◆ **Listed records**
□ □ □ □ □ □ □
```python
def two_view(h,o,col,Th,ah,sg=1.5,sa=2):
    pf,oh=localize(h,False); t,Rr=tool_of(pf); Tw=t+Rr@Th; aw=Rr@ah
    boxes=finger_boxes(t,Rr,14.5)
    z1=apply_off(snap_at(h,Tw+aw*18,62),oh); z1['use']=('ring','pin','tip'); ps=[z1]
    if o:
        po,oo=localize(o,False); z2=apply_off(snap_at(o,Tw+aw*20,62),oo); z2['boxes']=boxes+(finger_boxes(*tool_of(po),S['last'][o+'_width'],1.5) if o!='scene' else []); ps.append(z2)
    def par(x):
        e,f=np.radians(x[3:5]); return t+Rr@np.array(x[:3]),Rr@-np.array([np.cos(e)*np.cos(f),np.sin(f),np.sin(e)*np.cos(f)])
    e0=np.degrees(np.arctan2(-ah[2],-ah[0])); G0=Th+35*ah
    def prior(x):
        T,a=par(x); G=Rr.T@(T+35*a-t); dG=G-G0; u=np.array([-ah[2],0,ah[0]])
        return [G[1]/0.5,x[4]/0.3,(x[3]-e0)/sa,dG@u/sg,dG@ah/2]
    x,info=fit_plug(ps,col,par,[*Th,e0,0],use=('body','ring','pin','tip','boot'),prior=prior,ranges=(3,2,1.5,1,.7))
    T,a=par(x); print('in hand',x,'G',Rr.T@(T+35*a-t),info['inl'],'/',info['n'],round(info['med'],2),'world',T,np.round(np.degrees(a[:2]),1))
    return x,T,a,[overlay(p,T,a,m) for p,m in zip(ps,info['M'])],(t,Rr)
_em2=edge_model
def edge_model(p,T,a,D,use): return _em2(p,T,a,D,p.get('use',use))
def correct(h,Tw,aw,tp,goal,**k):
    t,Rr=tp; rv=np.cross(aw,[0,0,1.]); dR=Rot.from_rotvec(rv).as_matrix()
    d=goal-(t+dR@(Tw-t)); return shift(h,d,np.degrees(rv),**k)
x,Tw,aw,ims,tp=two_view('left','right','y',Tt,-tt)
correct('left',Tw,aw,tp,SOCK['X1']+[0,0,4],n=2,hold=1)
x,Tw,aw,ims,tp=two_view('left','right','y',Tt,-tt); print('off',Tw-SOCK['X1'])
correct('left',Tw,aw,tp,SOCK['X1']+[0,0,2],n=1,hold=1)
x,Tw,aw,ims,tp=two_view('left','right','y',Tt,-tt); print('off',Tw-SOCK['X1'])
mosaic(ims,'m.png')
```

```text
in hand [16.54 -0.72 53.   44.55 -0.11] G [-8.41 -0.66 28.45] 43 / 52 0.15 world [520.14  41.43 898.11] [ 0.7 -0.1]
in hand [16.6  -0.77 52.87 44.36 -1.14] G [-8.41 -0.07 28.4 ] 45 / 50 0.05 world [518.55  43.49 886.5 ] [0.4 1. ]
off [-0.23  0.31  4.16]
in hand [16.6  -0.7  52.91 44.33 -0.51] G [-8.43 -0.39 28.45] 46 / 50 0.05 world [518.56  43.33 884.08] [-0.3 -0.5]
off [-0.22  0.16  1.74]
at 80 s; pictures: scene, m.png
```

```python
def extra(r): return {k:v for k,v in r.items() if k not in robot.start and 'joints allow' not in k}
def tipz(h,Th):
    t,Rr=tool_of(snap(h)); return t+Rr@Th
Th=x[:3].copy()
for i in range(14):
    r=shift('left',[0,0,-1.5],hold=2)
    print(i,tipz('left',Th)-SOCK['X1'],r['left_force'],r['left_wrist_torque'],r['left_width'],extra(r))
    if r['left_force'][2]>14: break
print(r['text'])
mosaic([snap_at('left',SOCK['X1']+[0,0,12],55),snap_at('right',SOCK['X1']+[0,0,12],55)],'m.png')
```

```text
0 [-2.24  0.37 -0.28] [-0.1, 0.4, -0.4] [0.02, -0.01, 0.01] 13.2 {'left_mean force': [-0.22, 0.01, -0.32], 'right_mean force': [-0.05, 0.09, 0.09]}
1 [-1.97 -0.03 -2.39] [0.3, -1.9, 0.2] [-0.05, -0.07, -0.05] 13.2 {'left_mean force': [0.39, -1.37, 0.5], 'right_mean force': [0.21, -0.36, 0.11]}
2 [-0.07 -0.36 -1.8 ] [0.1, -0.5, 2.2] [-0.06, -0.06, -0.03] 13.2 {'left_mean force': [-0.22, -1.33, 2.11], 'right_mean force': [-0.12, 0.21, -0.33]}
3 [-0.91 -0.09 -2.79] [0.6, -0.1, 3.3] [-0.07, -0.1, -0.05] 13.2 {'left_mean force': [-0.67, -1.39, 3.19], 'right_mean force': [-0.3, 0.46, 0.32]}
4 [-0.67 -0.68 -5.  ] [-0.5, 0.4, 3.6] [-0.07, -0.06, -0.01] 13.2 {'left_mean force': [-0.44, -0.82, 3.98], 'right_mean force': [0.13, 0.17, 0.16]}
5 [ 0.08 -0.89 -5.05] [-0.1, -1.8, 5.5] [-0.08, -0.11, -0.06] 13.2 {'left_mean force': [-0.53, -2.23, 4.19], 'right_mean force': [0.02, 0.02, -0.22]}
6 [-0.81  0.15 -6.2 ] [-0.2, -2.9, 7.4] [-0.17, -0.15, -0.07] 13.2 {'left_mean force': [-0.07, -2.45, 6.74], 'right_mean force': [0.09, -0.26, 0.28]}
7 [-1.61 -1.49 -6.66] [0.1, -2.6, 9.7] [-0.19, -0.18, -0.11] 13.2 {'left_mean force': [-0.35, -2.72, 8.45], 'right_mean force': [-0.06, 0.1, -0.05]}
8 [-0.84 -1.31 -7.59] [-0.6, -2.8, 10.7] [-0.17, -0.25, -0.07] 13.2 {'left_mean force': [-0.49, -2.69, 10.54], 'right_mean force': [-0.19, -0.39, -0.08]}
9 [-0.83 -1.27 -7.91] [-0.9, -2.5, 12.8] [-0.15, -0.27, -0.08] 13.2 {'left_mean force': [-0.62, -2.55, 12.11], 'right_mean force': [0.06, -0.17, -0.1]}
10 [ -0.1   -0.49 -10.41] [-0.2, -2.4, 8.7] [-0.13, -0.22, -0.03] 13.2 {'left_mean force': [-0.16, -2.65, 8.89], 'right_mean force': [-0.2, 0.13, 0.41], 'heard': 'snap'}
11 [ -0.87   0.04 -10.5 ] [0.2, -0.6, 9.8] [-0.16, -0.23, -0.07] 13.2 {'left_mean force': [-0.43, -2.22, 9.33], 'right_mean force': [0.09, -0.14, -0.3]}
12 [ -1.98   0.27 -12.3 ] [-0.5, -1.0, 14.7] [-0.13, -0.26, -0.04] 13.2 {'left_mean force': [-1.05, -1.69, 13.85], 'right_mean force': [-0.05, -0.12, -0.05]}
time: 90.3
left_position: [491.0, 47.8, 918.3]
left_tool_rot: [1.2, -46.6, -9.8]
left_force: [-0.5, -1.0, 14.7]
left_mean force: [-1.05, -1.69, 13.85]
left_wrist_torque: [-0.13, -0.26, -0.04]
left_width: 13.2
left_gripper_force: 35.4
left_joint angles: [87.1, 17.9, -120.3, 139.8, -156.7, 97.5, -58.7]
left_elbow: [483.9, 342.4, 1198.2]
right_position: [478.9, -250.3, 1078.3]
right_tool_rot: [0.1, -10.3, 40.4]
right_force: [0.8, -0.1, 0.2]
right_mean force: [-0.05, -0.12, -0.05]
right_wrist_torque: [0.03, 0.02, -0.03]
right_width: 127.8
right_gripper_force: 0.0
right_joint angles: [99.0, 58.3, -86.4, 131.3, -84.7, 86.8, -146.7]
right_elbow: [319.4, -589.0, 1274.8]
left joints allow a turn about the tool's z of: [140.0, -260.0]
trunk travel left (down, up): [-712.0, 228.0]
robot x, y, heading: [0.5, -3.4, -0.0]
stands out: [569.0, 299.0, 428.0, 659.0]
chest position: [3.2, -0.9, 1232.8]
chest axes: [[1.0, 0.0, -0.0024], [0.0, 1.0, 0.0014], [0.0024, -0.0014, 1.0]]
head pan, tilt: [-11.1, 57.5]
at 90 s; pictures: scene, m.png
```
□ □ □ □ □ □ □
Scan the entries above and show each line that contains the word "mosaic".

mosaic(ims,'m.png')
mosaic([snap_at('left',SOCK['X1']+[0,0,12],55),snap_at('right',SOCK['X1']+[0,0,12],55)],'m.png')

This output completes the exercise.